スヴェンや治療師もいるが、彼らはそれぞれに事情がある。僕が手放しで頼れるのは、レシッドただ一人だ。
こういう警護では騎士団に任せるよりも信頼できるし、機動力もある。馬鹿にするわけでもなく、まさに〈猟犬〉。本当に彼を雇えてよかったと思っている。
「……しょうがねえな!」
しかし文句を言おうとも、最終的にはきちんと従ってくれるのも、彼のいいところだと思う。
気合いを入れ直すようにレシッドは両腿を叩いて、天を仰いで深呼吸した。
「カラス」
では今日からしばらくは三人で、といくらか肩の荷が下りたことで気を抜いた僕に、声がかかる。

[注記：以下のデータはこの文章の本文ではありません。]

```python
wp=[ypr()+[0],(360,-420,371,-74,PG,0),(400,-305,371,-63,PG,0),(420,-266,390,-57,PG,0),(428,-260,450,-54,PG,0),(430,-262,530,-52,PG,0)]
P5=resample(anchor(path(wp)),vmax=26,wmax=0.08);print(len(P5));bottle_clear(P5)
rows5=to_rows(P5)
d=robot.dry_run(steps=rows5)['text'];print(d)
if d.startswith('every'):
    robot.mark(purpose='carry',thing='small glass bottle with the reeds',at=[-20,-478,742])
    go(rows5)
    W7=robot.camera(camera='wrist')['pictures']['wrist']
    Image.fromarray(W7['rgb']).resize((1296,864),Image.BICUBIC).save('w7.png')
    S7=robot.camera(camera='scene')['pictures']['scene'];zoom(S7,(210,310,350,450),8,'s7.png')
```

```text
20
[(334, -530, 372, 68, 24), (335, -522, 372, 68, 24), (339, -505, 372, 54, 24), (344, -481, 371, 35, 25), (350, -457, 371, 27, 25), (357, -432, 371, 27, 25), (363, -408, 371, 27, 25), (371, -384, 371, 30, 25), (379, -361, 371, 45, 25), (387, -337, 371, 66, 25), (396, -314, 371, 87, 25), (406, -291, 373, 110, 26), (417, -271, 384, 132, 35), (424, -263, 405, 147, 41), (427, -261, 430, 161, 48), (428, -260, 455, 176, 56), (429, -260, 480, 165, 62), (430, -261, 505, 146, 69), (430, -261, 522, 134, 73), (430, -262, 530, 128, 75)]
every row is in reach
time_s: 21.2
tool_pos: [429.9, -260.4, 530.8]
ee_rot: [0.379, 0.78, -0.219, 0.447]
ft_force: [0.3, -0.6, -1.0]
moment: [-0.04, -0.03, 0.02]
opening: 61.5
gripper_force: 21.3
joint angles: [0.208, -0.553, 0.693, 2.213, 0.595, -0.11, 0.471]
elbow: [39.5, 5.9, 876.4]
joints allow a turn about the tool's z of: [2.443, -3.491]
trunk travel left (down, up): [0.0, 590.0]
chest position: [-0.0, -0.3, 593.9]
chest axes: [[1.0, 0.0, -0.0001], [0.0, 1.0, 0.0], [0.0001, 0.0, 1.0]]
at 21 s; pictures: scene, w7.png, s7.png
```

そちらを見れば、折れた剣を小脇に抱えて歩いてくるスヴェンがいた。
一応彼にも説明しておかなければ。
そう思ったが、そのにやけ顔が気になる。
僕は裾を払いつつ、スヴェンが近づくのを待った。
「何か?」
「朝食を集めているときにすれ違った聖騎士が、面白い話をしていてな。お前にもお裾分けをと思ったのだ」
言いながら、シャクシャクと折れた鉄剣を囓る。血や泥は洗って落としているようだ。
柄を持って短い剣先を囓る姿は、まるで子供が焼き芋でも囓っているようにも見えた。
「面白い話?」
「ああ。青鳥で朝一番にオセロットのところに届いたらしいが」
スヴェンが最後に残った木製の柄をぐしゃりと握りしめると、細かな木屑が指の隙間から崩れ落ちた。
「昨夜遅く。勇者が配下の兵を連れて、防衛拠点から姿を消したらしい。騎士に言い残していった言葉によると、こちらに向かっているそうだ」
「何にも面白くないですね」
せっかく一人お荷物を追い払えたのに。